Well-crafted beer a simple, shoulder-relaxing delight
Posted by lushlife
Posted: March 24, 2008 - 10:02 am
This week, Play’s Last Call columnist, Jessica Bowman, and Down the Hatch columnist, Dawnell Smith, switch roles to discover if the love for liquid translates across ale and cocktail borders. Things will be back to normal next week. Read Smith’s take on mixed drinks on Page 4.
Switching it up and doing a beer column was a trying task for me. When I go out to dinner, for happy hour or just for fun, I want something interesting, intriguing — something to tingle my taste buds. I never order beer.
Beer, to my barely barley-trained palate, was just too blase. Too boring. I mean, I usually thought of beer as a keg-party necessity and a good complement to pizza. The idea of ordering a Corona at a bar made me cringe. Beer seemed like a carbonated, tasteless waste of five bucks.
But I was wrong. There are beer lovers everywhere, and they’re not all in love with Bud Light. And now I think I can call myself one of them. An amateur, but a lover just the same.
I started a brew-centric weekend by heading to the weekly tour at Midnight Sun Brewing Co. (7329 Arctic Blvd., 344-1179, www.midnightsunbrewing.com). It’s always fun to learn about alcohol, and I knew there were details and involved processes for spirits and wine. But Bud Light? How involved could it be?
Apparently very involved. As a beer newbie, I was shocked to discover that beer is more complicated than just soaking hops in water; you can actually get a four-year degree in malting science. Sheesh. Some bartending schools only last one to five weeks.
My eyes were opened the more I heard and the more I tasted. The brewery was definitely not a bar, and the crowd wasn’t what you’d typically see on a regular Friday night at Bernie’s Bungalow Lounge. But you could drink (for a buck a sample). And the beer — well, it wasn’t any beer I’d ever tasted. Some of it was sweet, some was dark and brooding, some was light and effervescent. All were good, and unexpected.

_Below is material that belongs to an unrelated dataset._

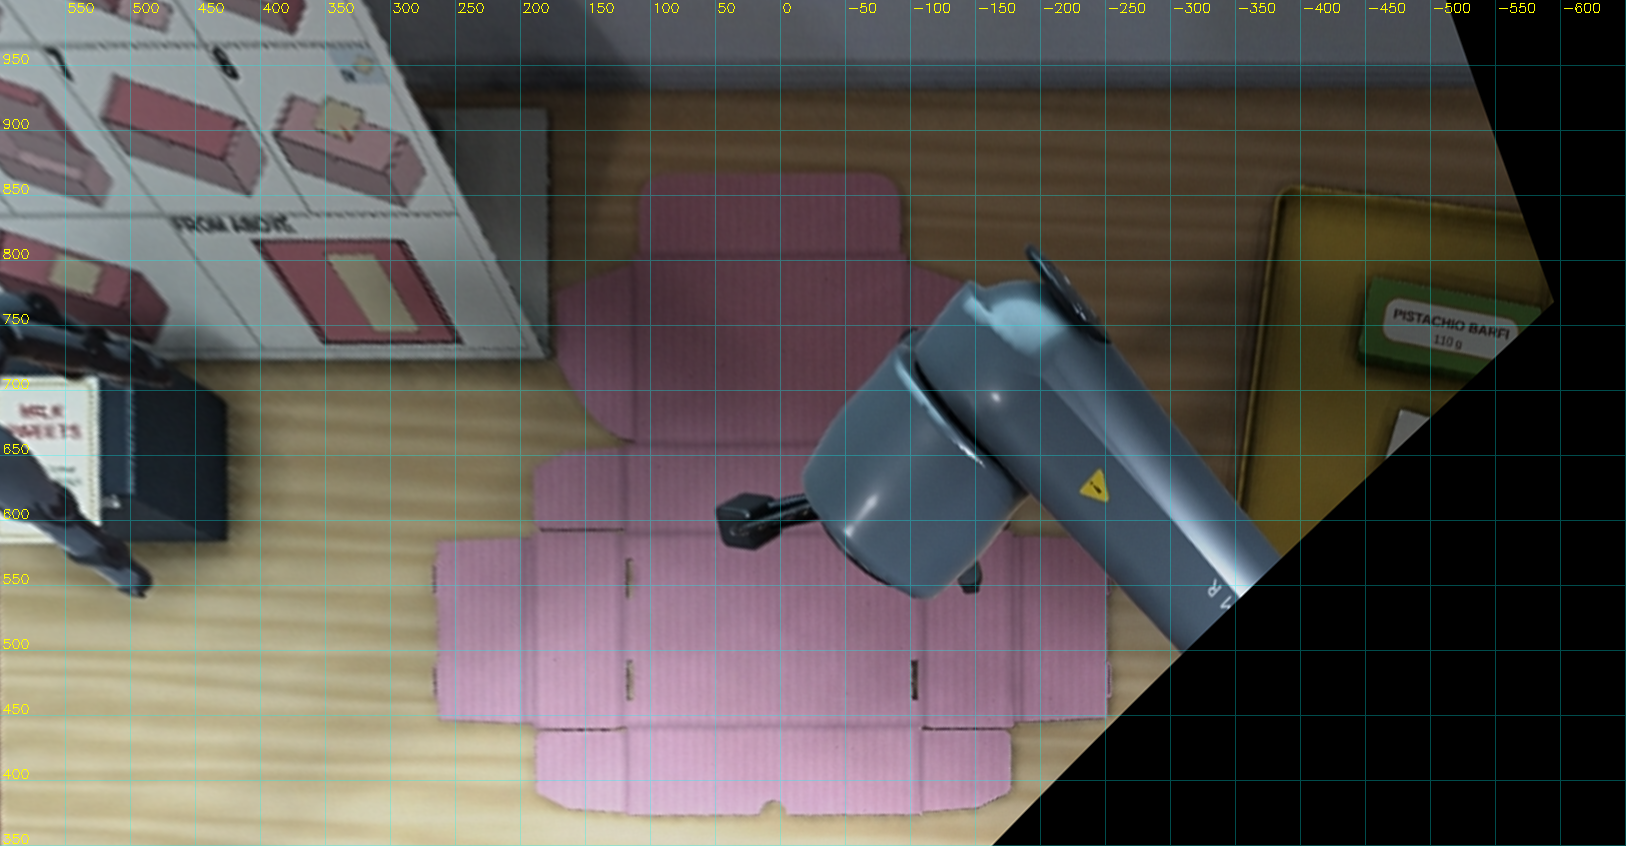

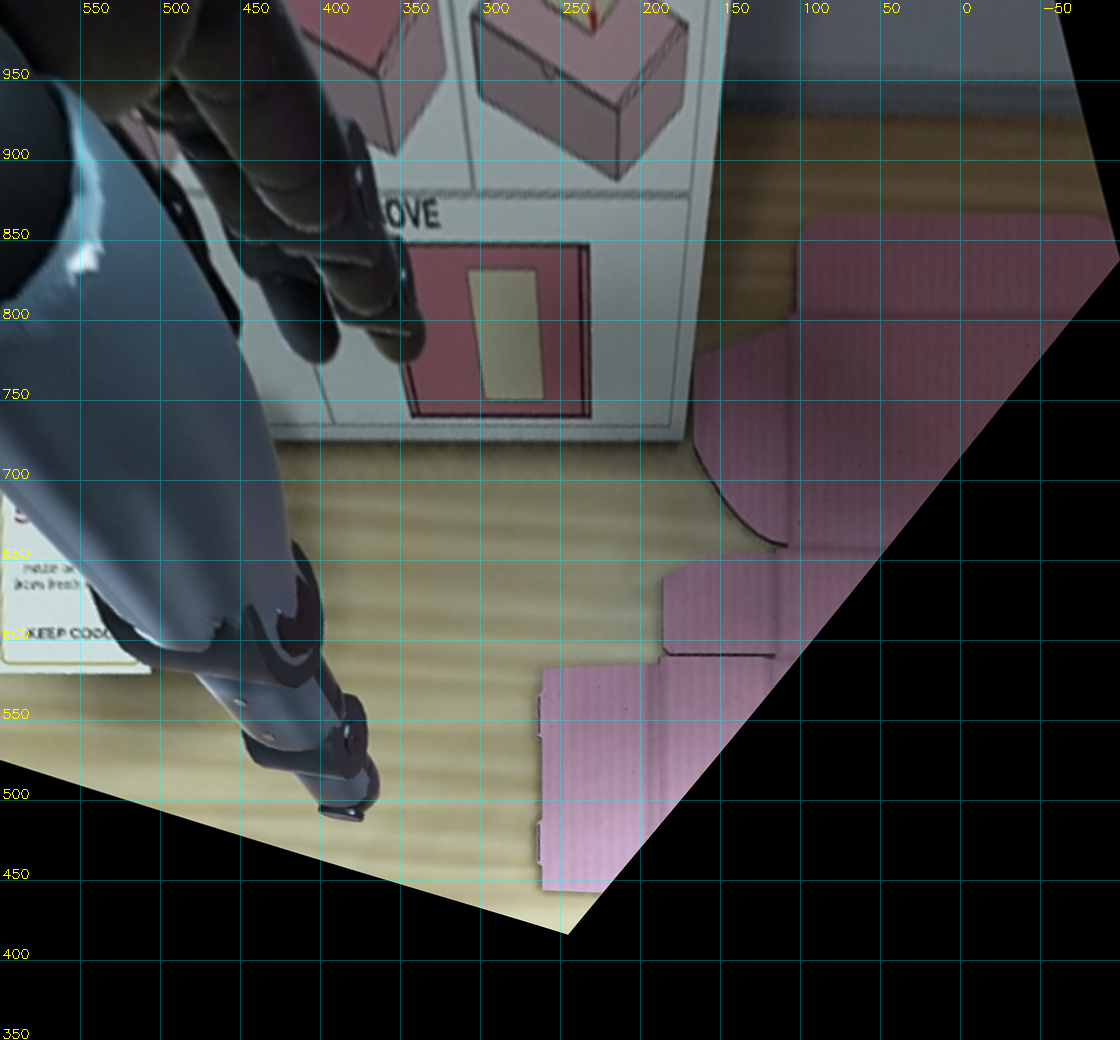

So, with a few new favor-ites under my belt, I took some friends and visited Cafe Amsterdam (530 E. Benson Blvd., 274-0074, www.cafe-amsterdam.com), an established beer mecca with a menu that boasts a beer list to rival any wine selection around.
I didn’t know where to start, so I asked for a recommendation. The server had several: cider, bock, brown, lager, pale ale, tremens, Chimay, barleywine; beers from Canada to Scotland to Germany. I was completely lost, and there wasn’t a Coors or Heineken to be found.
But pints were $6, and there were pints aplenty, so we sampled. My loyal tasters tried the Magner’s Irish Cider, Harp’s Lager, Silver Gulch Rye Bock and Chimay Cinq Cents. I tried the Delirium Tremens (dubbed the “best beer in the world” in the 1998 World Beer Championships) and was happy with the lightness, plus the jaunty goblet festooned with red elephants prancing like they were heading to a Dumbo cartoon.
While we sipped, I noticed a key point about beer. There are awesome things you can eat that include it. For example, Cafe Amsterdam serves a Welsh rarebit appetizer that is just bread and cheese covered with ale and baked. I briefly considered changing my expertise to Welsh rarebit columnist.
Another thing I noticed about beer is that, in the end, I hardly noticed it. We forgot about the analysis as we all just relaxed and kept the conversation going. I’ve always enjoyed a beer with hot wings or during a sports game, but I never realized that kind of enjoyment — relaxing, load-off-your-shoulder bliss — can come at any time with a simple glass of brew. With beer you can either start your night or decide to end it early.
Sometimes a cocktail is a stressful venture — you have to choose the right bar, plan ahead with friends, ask about ingredients. With beer, you just have to order a beer. Even if it’s a fancy beer, it’s beer. It isn’t something you order a “double” of. It isn’t something you take in a shot. It’s something you enjoy, slowly and surely, with friends. One pint at a time, anytime.